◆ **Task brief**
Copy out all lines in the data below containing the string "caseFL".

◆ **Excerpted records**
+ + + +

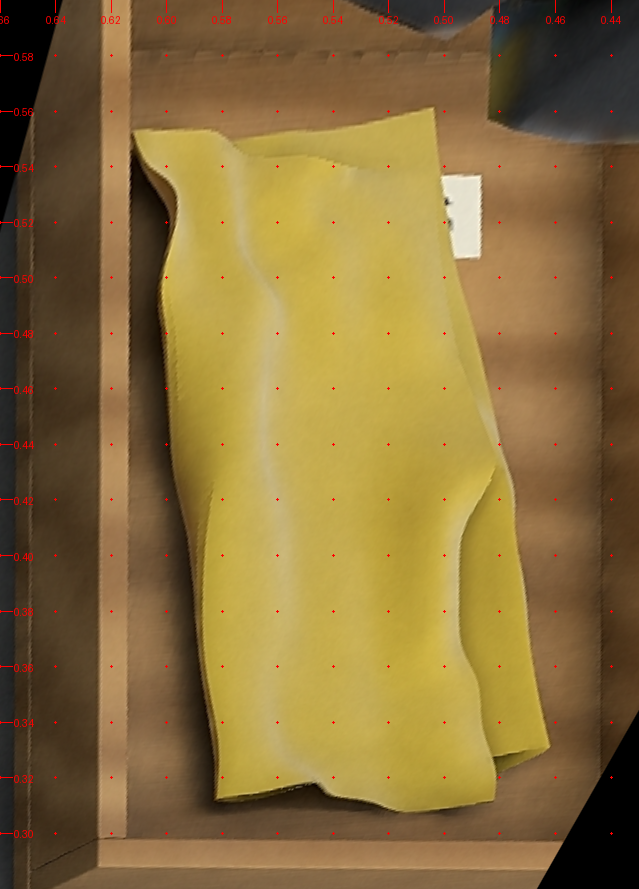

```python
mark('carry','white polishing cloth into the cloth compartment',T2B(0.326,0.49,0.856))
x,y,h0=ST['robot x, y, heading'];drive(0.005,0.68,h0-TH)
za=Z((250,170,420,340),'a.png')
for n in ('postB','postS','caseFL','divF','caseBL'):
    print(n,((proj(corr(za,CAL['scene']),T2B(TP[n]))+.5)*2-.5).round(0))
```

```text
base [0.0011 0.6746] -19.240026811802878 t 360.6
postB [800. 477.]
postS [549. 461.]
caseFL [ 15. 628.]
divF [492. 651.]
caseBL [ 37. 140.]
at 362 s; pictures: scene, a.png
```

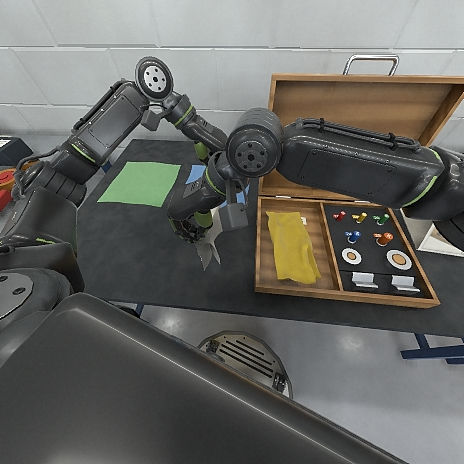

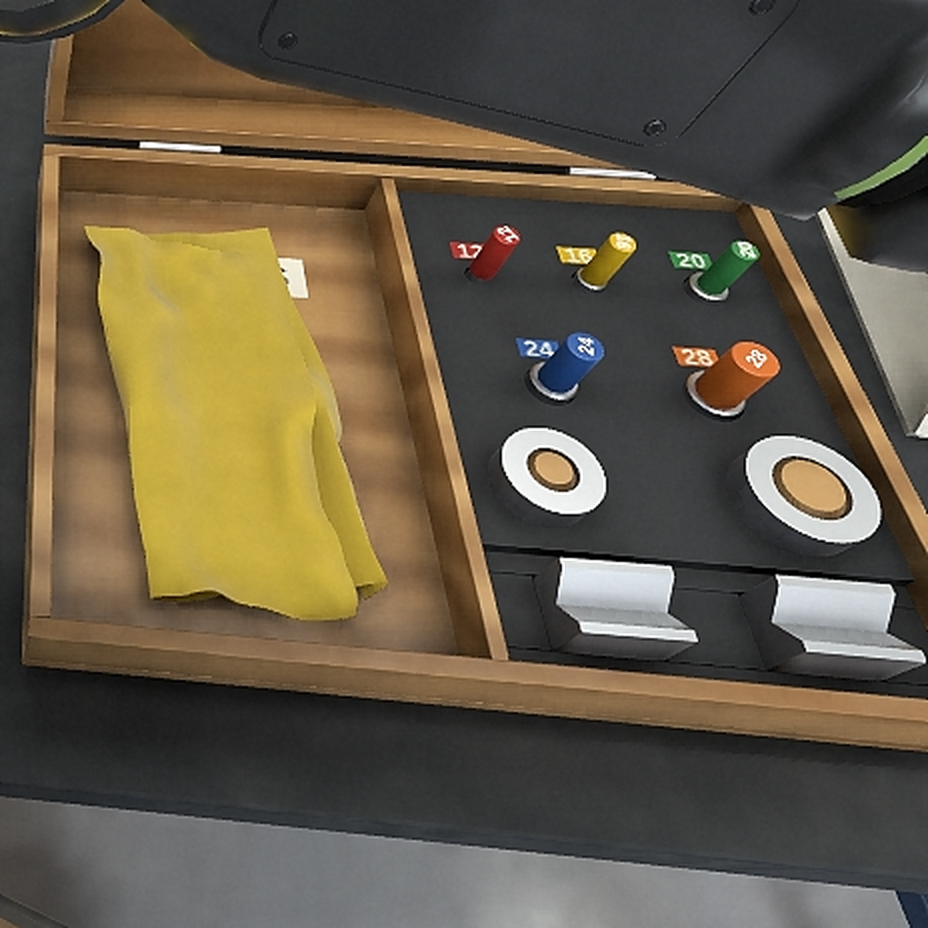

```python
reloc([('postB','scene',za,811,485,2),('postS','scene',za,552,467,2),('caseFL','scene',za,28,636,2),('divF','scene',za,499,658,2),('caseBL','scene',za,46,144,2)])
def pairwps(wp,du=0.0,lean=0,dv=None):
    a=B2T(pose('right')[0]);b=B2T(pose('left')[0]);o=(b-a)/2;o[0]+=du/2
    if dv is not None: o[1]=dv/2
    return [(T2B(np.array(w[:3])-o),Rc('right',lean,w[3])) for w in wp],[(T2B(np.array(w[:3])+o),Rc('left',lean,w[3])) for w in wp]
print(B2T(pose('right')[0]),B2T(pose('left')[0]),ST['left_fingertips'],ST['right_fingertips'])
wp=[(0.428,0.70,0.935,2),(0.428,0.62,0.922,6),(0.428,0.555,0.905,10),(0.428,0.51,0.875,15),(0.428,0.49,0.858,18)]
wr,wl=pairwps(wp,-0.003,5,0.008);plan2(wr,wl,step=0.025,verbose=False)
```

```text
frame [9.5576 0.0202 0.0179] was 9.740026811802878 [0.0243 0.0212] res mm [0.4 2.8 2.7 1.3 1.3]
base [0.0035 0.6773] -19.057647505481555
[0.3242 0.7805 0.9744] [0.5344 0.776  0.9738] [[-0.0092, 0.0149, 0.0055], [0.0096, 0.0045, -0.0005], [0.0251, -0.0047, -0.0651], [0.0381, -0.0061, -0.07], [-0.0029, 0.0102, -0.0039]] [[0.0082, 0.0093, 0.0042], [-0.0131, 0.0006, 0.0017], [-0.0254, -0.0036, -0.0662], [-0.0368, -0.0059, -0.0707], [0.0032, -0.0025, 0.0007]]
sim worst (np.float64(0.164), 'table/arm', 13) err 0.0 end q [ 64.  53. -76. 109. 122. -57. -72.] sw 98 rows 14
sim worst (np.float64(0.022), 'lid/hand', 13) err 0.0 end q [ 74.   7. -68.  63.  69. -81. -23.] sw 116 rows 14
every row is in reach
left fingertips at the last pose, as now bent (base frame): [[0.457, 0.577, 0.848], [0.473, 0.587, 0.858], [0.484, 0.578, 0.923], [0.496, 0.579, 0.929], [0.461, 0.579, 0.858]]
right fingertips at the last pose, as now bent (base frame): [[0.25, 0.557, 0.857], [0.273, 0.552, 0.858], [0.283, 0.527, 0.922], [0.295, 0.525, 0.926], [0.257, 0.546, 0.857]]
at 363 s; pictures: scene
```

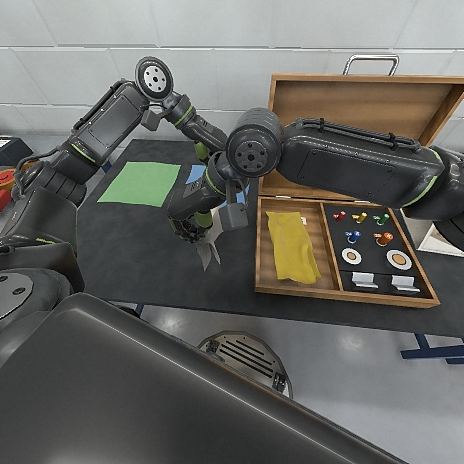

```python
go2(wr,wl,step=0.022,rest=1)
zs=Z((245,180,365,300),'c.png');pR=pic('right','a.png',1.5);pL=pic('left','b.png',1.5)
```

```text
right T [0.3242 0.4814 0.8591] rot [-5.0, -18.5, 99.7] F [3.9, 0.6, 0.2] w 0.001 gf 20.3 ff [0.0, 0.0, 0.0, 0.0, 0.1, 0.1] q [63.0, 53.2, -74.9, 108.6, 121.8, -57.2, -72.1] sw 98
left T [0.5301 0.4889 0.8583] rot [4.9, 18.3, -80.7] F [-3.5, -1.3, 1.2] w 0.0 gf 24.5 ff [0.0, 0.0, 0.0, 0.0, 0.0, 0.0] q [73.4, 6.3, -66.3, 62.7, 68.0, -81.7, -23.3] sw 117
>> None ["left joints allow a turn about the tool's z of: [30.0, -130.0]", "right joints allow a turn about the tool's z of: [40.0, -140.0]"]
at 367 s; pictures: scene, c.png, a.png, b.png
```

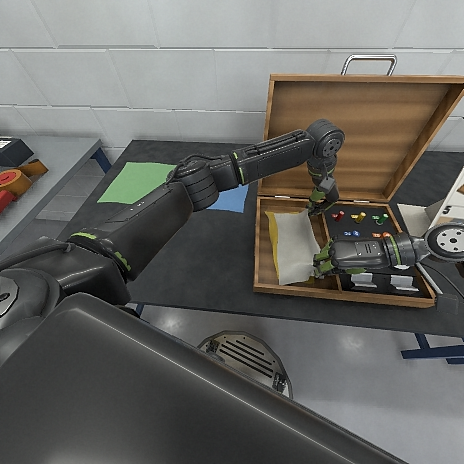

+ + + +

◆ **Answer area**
for n in ('postB','postS','caseFL','divF','caseBL'):
caseFL [ 15. 628.]
reloc([('postB','scene',za,811,485,2),('postS','scene',za,552,467,2),('caseFL','scene',za,28,636,2),('divF','scene',za,499,658,2),('caseBL','scene',za,46,144,2)])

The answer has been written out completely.